Surface Transportation Reauthorization Puts Federal Freight Policy Architecture at Stake
The authorization underpinning federal surface transportation programs expires at the end of fiscal year 2026, placing Congress in the position of deciding not only the funding levels for the next authorization cycle but the institutional structure through which freight policy is conceived, administered, and coordinated across the federal government. The Multimodal Freight Office, established under the Infrastructure Investment and Jobs Act of 2021 and still in an early operational phase, sits at the center of that decision.
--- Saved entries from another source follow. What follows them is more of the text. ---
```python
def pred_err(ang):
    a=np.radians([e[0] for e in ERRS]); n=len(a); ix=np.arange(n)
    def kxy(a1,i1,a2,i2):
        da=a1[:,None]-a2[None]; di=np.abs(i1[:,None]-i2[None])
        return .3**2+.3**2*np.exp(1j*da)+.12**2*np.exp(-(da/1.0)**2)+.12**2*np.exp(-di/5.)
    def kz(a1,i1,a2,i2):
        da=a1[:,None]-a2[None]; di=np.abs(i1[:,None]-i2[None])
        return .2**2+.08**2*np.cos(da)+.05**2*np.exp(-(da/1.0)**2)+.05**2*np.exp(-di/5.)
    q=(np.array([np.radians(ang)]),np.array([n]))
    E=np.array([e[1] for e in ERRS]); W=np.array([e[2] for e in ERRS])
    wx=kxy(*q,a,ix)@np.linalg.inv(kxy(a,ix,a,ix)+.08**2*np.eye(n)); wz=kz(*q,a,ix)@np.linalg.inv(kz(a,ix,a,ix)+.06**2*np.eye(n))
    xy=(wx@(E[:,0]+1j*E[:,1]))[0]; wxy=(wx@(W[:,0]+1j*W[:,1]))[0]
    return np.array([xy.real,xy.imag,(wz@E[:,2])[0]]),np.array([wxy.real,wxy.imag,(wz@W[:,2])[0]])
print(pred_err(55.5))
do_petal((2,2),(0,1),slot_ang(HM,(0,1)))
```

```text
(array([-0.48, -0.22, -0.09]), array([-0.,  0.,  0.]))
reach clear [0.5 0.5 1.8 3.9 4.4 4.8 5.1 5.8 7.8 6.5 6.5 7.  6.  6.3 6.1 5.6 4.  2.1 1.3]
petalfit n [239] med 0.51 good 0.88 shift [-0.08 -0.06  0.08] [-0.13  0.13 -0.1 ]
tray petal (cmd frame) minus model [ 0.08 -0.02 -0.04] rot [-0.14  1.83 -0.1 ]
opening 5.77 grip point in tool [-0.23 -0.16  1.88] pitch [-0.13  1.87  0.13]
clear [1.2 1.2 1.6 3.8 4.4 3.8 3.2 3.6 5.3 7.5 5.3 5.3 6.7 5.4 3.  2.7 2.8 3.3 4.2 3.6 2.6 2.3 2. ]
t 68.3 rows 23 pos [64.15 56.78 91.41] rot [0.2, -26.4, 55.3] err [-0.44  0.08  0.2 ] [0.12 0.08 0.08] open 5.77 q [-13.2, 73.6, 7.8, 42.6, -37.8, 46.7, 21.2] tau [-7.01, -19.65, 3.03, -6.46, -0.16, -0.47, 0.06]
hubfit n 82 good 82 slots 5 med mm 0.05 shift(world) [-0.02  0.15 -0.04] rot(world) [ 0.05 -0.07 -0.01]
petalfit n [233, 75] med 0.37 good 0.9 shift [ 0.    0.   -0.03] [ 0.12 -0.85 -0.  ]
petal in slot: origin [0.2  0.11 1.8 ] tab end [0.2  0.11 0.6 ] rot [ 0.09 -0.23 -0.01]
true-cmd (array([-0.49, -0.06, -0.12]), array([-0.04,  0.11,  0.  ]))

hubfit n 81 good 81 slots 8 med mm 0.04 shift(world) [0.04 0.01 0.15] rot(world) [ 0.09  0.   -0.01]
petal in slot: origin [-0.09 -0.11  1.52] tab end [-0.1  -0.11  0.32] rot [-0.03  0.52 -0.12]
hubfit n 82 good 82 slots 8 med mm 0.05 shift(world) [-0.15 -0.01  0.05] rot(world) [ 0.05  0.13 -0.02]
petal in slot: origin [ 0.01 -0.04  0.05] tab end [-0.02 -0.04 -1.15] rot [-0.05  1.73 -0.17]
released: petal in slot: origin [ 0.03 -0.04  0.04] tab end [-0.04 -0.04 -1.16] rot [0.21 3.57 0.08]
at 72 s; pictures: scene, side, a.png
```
The IIJA authorized and appropriated funding for federal surface transportation programs through fiscal year 2026, continuing a pattern of multi-year surface transportation authorizations that dates back through the FAST Act of 2015 and earlier legislation. Each reauthorization cycle has adjusted the policy levers available to DOT, and the current cycle arrives at a moment when the freight dimension of surface transportation has gained visibility that prior cycles lacked. The COVID-19 pandemic, the Francis Scott Key Bridge collapse, the Red Sea Shipping Crisis, and persistent supply chain fragility have collectively elevated freight infrastructure from a secondary policy consideration to a first-order national concern.
The Multimodal Freight Office enters this reauthorization moment with a record that is substantive but not fully documented in the congressional record. The office has advanced an updated National Freight Strategic Plan, published a draft National Multimodal Freight Network, assumed oversight of state freight plans, played a coordinating role during major freight disruptions, and pioneered a public-private data-sharing initiative in FLOW. It has done all of this with a staff that has never exceeded nine people and spent most of 2025 without a confirmed Assistant Secretary.
The GAO’s April 2026 report makes explicit what that combination of factors means for the reauthorization process: Congress is being asked to determine the future scope and funding of a federal office about whose recent activities it has received no formal accounting. The IIJA required periodic congressional updates every 180 days; none have been delivered since mid-2023. DOT has agreed to remedy that, but the report arrives at the threshold of reauthorization, leaving Congress with limited runway to absorb the full picture before legislating. What the office becomes in the next authorization cycle — its staffing ceiling, its grant administration role, its mandate on emerging freight challenges like air cargo and cargo security — will be decided largely in the absence of the operational history the statute required DOT to provide.